I am not planning on doing any real park touring in the 2 1/2 days we have before the cruise as I anticipate large (huge?) crowds. Instead we will resort and park hop to check out the Christmas decorations and only see things that are scheduled to end on or shortly after December 31st.  

My only real question in all this is, do you know when we can expect the seasonal crowds to clear out? I am anticipating the crowds to be more or less still around up until January 5th but there is some indication in reading I have done that we could expect a noticeable decline to begin as early as January 1st.  

Neither of us has any patience for standing in lines or battling crowds so we are hoping to have the time in January to do basically everything (multiple times if we feel like it) at a leisurely pace - lots of resort time, not having to get up early if we don't feel like it, no rushing to do everything we want etc. Our two previous trips were in the first week of December and we have been to Disneyland twice during non-peak times; first week of December and October. We were also in Disneyland Paris two years ago in early October - again with very low crowds. We have, therefore, become quite spoiled; we have never waited in a Disney line for longer then 15 minutes. We were even on Pirates of the Caribbean (DL) once with no one else in sight ---and I mean no one else! We were the only two people in the boat and any boats front and back which we could see were all empty. It was VERY spooky to be down there alone with the pirates! My son was six on this trip and Pirates was his favorite ride. With the low crowds we managed to go on it something like 9 or 10 times in the 3 days we were there (it is a good ride but I would have to admit we passed my saturation point).  

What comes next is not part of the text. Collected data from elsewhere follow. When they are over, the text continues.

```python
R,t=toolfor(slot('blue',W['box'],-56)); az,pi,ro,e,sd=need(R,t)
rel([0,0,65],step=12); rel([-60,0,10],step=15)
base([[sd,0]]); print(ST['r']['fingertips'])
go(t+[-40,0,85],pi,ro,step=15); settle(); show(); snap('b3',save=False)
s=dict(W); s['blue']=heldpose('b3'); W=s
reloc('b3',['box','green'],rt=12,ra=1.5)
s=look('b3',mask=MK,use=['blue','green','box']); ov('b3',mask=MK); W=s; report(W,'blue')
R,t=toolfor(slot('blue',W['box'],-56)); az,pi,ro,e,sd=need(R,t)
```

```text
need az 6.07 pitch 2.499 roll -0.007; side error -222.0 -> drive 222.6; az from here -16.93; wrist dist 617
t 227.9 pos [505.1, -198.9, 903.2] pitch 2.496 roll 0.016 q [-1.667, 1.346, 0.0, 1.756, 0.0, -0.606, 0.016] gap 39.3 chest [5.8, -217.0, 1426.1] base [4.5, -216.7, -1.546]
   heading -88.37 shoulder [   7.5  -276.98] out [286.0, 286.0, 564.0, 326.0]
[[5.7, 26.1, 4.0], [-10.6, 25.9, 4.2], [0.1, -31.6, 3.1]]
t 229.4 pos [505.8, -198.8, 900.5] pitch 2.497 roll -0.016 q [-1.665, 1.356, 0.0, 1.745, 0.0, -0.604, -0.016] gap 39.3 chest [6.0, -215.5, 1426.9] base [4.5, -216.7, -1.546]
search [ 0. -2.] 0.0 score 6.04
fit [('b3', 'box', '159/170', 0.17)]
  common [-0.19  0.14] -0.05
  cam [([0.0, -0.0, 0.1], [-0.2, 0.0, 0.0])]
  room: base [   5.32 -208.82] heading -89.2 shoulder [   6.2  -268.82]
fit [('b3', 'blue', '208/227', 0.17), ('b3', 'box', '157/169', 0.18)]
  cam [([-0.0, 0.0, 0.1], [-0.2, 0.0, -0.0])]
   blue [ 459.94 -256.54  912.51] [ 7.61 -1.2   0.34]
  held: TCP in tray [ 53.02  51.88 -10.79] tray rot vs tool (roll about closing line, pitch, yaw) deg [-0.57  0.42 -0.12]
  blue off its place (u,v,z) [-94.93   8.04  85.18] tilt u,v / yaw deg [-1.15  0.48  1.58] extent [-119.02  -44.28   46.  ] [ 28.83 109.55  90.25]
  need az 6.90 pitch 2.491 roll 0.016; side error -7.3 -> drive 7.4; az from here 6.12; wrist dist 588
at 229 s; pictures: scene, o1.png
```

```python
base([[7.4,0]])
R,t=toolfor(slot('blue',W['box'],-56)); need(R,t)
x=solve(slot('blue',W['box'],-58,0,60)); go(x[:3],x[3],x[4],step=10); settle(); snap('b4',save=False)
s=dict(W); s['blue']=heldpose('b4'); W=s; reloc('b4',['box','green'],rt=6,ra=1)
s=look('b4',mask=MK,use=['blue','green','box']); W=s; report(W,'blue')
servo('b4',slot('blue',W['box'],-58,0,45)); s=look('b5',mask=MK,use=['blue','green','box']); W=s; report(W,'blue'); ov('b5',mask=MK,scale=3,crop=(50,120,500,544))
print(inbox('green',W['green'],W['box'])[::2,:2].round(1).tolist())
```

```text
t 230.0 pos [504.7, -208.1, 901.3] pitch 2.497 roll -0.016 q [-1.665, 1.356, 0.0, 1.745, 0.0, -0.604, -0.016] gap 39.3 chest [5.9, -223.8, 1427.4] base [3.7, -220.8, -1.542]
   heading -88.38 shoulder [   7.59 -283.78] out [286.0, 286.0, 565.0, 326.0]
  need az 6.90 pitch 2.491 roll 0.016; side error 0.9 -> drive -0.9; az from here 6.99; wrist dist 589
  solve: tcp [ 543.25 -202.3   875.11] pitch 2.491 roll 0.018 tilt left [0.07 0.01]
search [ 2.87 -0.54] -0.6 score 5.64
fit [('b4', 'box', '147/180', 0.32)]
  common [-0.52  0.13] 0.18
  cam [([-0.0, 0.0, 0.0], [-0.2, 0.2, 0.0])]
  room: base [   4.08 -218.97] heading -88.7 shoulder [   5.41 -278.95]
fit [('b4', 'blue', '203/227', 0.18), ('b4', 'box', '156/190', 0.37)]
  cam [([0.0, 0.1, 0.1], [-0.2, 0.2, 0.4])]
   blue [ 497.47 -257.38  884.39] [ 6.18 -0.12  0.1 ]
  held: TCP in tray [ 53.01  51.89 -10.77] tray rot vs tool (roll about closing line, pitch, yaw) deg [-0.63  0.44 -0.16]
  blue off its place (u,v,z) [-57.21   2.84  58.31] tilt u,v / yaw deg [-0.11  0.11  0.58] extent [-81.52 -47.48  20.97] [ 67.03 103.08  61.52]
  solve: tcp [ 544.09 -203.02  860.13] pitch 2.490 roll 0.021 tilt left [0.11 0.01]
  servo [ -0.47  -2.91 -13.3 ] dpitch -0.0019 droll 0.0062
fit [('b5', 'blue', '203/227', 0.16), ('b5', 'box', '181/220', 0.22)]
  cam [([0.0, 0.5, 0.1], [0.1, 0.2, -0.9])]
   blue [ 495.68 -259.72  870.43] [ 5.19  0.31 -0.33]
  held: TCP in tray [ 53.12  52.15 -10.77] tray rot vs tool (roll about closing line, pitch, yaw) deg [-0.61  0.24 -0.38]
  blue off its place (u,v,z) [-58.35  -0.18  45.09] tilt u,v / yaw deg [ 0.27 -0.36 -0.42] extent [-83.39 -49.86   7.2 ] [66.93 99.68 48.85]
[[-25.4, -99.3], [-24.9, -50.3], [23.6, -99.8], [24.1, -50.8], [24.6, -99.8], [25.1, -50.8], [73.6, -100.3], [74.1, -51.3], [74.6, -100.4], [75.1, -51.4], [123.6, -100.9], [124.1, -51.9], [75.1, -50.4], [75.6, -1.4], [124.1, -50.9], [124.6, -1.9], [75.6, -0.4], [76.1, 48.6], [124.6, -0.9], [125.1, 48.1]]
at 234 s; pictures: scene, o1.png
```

You might think it odd then that we are going at Christmas this time but with my son now in Junior High school I don't want him to miss as much school. He will only miss 4 days doing it the way we are doing it and an early December trip would have conflicted with his exams. I didn't want to go during his two week spring break as my sense from what I have been reading is that there would likely be no real break from crowds during that time. We also thought it would be cool to be on the cruise on New Year's Eve (luckily this is already booked as these dates appear to be no longer available on-line). Finally, having seen Disney at Christmas and not at Christmas, I am reluctant to go again without at least a portion of the time we are there having this exceptional bonus. Does anyone do Christmas like Disney does?

A.  

Barb,

In 2002, crowd levels dropped for the first few days immediately after the 1st of January, but rebounded very quickly because of the WDW Marathon and other January events. In any case, everything was pretty much in flux throughout the Fall and Winter after the early September events in New York and Alexandria. In the previous two years, the crowds were very big as we moved from 1999 to 2000 and 2000 to 2001 (during the Millennium Celebration). My best conclusion is that it's hard to say exactly what will happen this year. :)

-

Q.  

Melanie writes: Enjoy your site and am envious of your job! I was wondering what plans WDW has for next year after Walt's 100th Birthday Celebration. When is the next big celebration and what will it be? Am planning a trip for sometime in 2003 or early 2004.  

A.  

Melanie,

I'm envious of my job, too. :) Actually, what I do with MousePlanet is just a hobby thing. I haven't been paid for any of this... it's just for fun.  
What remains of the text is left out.